The woman looked at Josh and nodded.

‘Call me Maddy.’

‘Can you tell us why this happened, Maddy?’

‘Do you know who my father was?’ she asked.

Josh looked at Archer.

‘No. I’m afraid we don’t.’

‘He was very well-known in our circles. Both here in the States and around the world. He was a pioneer in his field. He gave a lecture at a conference in Washington two months ago and over three thousand people attended. He had dinner that night at the White House.’

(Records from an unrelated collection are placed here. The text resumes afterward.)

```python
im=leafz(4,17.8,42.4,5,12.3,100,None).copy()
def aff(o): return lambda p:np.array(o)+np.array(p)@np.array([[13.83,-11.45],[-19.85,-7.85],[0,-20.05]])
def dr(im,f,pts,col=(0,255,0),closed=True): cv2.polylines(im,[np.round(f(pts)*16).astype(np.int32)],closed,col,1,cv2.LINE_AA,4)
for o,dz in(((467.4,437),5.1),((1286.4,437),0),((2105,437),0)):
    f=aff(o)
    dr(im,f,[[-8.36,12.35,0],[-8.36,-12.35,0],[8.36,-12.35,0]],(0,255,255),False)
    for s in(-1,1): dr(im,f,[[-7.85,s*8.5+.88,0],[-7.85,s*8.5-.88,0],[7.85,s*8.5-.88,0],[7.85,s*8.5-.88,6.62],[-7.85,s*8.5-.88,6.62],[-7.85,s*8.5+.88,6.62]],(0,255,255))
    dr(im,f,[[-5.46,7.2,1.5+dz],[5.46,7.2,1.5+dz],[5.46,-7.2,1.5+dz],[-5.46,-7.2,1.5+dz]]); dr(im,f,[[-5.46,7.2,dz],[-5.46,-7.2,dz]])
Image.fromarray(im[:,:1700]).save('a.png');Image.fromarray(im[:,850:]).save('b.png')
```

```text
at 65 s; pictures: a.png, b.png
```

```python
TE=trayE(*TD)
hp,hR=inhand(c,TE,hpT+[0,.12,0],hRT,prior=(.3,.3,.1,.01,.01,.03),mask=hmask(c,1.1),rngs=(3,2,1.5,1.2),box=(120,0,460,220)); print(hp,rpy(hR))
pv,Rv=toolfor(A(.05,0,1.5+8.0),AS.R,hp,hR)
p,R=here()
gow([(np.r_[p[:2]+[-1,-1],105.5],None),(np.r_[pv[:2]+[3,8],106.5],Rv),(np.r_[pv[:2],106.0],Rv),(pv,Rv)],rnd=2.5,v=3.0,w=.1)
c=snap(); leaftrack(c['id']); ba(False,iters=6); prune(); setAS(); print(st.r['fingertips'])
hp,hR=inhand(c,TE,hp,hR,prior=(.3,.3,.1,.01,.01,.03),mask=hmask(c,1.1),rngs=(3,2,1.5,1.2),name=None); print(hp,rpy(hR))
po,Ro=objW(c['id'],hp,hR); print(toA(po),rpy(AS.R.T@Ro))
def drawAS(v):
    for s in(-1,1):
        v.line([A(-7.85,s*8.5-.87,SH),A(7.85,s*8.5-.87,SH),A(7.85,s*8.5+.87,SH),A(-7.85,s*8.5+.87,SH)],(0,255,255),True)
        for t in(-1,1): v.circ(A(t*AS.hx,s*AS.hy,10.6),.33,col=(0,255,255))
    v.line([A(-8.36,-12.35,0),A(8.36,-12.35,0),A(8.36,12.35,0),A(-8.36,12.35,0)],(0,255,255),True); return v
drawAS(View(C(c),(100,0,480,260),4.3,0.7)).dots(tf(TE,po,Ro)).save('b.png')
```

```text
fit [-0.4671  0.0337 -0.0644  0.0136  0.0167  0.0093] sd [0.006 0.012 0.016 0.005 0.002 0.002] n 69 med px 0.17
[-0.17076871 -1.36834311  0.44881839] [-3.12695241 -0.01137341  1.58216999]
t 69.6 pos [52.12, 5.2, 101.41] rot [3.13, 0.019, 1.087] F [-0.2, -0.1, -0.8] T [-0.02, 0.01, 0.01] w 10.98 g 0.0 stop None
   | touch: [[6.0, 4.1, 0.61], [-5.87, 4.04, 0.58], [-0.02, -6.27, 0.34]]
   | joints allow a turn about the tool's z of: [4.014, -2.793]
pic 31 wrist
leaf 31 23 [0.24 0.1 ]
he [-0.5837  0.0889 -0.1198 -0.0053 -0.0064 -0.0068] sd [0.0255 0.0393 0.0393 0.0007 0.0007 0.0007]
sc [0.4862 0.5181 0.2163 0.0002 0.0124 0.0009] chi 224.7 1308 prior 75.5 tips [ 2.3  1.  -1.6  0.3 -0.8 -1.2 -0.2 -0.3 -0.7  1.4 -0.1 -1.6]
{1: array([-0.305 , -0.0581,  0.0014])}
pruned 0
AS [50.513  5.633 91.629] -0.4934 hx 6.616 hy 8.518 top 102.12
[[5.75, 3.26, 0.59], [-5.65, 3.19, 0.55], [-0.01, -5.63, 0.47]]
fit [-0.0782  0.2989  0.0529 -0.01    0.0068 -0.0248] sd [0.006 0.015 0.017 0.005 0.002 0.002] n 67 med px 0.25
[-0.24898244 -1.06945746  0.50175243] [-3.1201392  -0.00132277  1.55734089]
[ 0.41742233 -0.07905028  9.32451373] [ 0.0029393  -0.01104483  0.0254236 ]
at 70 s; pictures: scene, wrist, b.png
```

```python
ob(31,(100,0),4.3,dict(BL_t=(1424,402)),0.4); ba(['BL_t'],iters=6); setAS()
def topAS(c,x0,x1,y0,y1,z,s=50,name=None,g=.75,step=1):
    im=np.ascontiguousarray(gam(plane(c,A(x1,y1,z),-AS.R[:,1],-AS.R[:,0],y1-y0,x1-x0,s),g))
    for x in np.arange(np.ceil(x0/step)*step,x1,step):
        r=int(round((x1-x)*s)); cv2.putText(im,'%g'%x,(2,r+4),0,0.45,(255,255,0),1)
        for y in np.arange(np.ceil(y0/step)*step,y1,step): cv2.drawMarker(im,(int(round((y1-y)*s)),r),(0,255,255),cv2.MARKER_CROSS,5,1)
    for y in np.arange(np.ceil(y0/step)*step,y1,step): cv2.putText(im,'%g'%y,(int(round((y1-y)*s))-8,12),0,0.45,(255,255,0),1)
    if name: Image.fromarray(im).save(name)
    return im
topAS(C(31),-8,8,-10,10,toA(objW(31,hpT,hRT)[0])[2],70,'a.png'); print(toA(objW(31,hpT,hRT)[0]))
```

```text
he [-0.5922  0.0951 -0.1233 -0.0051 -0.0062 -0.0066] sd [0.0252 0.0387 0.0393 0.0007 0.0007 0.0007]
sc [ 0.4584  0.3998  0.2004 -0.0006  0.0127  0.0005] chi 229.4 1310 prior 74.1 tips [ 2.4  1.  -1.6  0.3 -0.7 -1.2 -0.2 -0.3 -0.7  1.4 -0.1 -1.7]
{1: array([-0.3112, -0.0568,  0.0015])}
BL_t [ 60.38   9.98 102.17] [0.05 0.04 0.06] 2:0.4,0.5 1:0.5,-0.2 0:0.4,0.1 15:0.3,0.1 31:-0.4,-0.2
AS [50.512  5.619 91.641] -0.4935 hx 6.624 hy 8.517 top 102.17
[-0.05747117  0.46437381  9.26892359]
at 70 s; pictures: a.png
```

She paused, looking down at the lukewarm cup of coffee in her hands.

‘My mother died of lung cancer when I was five. The physician attending her didn’t test for it early enough. If he had, she possibly could have survived, or at least lived a whole lot longer. My father could never move past what happened to her. It ate away at him every day. And once he became truly established in his field, much of his career objectives completed, he began trying to find a cure.’

‘For cancer?’ Josh asked.

The doctor shook her head. ‘No. There are many different types. There isn’t just one cure for all. It doesn’t work like that.’

She paused.

‘Cancer is a shocking sickness. It’s something we all fear. It seems to appear out of nowhere and can strike in any part of your body. You have to remember that in the grand scheme of things, modern medicine is still in extreme infancy. We’ve made more advances in the past hundred years than we did in the previous thousand, but it’s still not enough. Thousands of scientists and doctors have tried to come up with ways of combating the disease. Only a few treatments have been proven to work.’

‘Like chemotherapy,’ Josh said.

‘Yes. That’s one. Using radiation to kill the cancerous cells. It’s one of the most commonly used and the one most people are aware of. But ask anyone who has ever endured chemotherapy treatment about their experience. I guarantee it won’t have been pleasant.’

She paused and sniffed.

‘Chemo annihilates the cancerous cells, but it also kills other cells too. That’s why some patients lose their hair for example. It works but it destroys healthy cells in the process. My father was desperate to find a middle ground for treating lung cancer, given what happened to my mother. Something that could combat the cancer without affecting the patient in other ways. He was convinced that it was possible.’

She paused.

‘He tried many different things. None of them worked. He ended up down so many blind alleys, forced to go back and start all over again at square one. Time and again the same insurmountable problem cropped up that he just couldn’t navigate around.’

‘Which was?’

‘The strains he developed were too weak. They either didn’t work, or the cancer just overran them and ate them for lunch. So he decided to use an even stronger pathogen as a base. Something that if he could engineer and cultivate correctly, he knew for sure would annihilate the cancerous cells.’

‘Which was?’ Josh asked.

‘Tubercle bacillus.’

‘What’s that?’

She looked at him.

Then, for only the second time, she glanced at Archer.

‘Tuberculosis.’



Twenty four blocks downtown, the N Train carrying the three men from the Astoria diner swept into Times Square 42nd Street, the main transport hub in Midtown Manhattan. It eventually ground to a halt with a screech and the doors slid open. People started exiting the train and the three men carrying the bags joined them.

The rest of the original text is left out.